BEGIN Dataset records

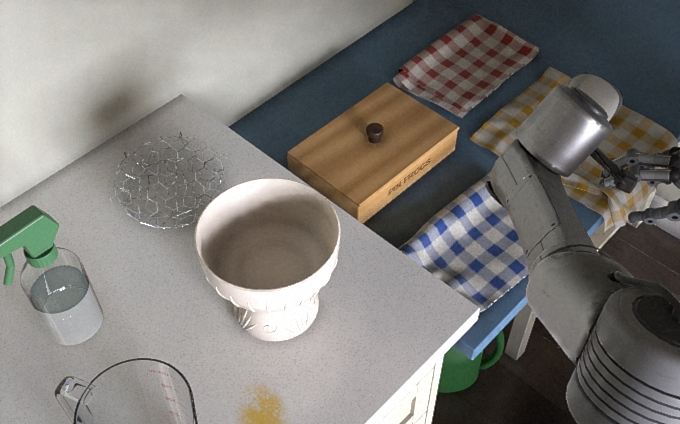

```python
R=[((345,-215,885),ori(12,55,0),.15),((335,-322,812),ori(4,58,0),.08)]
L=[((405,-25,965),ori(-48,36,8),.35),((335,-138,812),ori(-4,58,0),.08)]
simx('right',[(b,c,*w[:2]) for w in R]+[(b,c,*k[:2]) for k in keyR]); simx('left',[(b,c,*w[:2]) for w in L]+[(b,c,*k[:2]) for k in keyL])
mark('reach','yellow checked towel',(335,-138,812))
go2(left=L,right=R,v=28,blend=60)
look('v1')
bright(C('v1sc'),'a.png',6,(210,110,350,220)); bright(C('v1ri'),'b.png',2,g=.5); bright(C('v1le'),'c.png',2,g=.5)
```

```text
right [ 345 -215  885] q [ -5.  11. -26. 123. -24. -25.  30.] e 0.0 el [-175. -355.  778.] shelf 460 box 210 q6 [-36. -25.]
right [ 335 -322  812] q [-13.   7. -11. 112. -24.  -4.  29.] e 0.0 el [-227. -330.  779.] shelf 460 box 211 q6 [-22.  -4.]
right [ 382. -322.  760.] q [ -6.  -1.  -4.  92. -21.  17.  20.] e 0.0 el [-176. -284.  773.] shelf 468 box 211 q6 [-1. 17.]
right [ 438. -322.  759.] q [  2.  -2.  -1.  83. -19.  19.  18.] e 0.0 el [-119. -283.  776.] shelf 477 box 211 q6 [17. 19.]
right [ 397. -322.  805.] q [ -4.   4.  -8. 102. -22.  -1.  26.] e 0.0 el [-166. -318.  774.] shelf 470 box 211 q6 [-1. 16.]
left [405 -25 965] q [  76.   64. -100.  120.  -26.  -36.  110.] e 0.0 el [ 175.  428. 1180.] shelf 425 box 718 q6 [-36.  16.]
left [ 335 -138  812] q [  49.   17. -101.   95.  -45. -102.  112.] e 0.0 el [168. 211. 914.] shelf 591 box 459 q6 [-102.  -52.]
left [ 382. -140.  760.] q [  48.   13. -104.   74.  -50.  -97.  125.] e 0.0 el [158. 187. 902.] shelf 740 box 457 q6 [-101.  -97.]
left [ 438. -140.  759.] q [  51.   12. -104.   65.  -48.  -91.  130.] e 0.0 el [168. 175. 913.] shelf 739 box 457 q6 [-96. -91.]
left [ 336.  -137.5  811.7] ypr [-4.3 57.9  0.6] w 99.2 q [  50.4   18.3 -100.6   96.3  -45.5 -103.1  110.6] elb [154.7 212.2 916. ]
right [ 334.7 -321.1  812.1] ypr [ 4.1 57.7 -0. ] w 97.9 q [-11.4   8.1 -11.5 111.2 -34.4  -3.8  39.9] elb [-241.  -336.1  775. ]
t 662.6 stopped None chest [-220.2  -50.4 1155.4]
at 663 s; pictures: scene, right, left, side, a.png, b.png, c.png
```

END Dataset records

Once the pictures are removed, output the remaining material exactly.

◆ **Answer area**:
```python
R=[((345,-215,885),ori(12,55,0),.15),((335,-322,812),ori(4,58,0),.08)]
L=[((405,-25,965),ori(-48,36,8),.35),((335,-138,812),ori(-4,58,0),.08)]
simx('right',[(b,c,*w[:2]) for w in R]+[(b,c,*k[:2]) for k in keyR]); simx('left',[(b,c,*w[:2]) for w in L]+[(b,c,*k[:2]) for k in keyL])
mark('reach','yellow checked towel',(335,-138,812))
go2(left=L,right=R,v=28,blend=60)
look('v1')
bright(C('v1sc'),'a.png',6,(210,110,350,220)); bright(C('v1ri'),'b.png',2,g=.5); bright(C('v1le'),'c.png',2,g=.5)
```

```text
right [ 345 -215  885] q [ -5.  11. -26. 123. -24. -25.  30.] e 0.0 el [-175. -355.  778.] shelf 460 box 210 q6 [-36. -25.]
right [ 335 -322  812] q [-13.   7. -11. 112. -24.  -4.  29.] e 0.0 el [-227. -330.  779.] shelf 460 box 211 q6 [-22.  -4.]
right [ 382. -322.  760.] q [ -6.  -1.  -4.  92. -21.  17.  20.] e 0.0 el [-176. -284.  773.] shelf 468 box 211 q6 [-1. 17.]
right [ 438. -322.  759.] q [  2.  -2.  -1.  83. -19.  19.  18.] e 0.0 el [-119. -283.  776.] shelf 477 box 211 q6 [17. 19.]
right [ 397. -322.  805.] q [ -4.   4.  -8. 102. -22.  -1.  26.] e 0.0 el [-166. -318.  774.] shelf 470 box 211 q6 [-1. 16.]
left [405 -25 965] q [  76.   64. -100.  120.  -26.  -36.  110.] e 0.0 el [ 175.  428. 1180.] shelf 425 box 718 q6 [-36.  16.]
left [ 335 -138  812] q [  49.   17. -101.   95.  -45. -102.  112.] e 0.0 el [168. 211. 914.] shelf 591 box 459 q6 [-102.  -52.]
left [ 382. -140.  760.] q [  48.   13. -104.   74.  -50.  -97.  125.] e 0.0 el [158. 187. 902.] shelf 740 box 457 q6 [-101.  -97.]
left [ 438. -140.  759.] q [  51.   12. -104.   65.  -48.  -91.  130.] e 0.0 el [168. 175. 913.] shelf 739 box 457 q6 [-96. -91.]
left [ 336.  -137.5  811.7] ypr [-4.3 57.9  0.6] w 99.2 q [  50.4   18.3 -100.6   96.3  -45.5 -103.1  110.6] elb [154.7 212.2 916. ]
right [ 334.7 -321.1  812.1] ypr [ 4.1 57.7 -0. ] w 97.9 q [-11.4   8.1 -11.5 111.2 -34.4  -3.8  39.9] elb [-241.  -336.1  775. ]
t 662.6 stopped None chest [-220.2  -50.4 1155.4]
at 663 s; pictures: scene, right, left, side, a.png, b.png, c.png
```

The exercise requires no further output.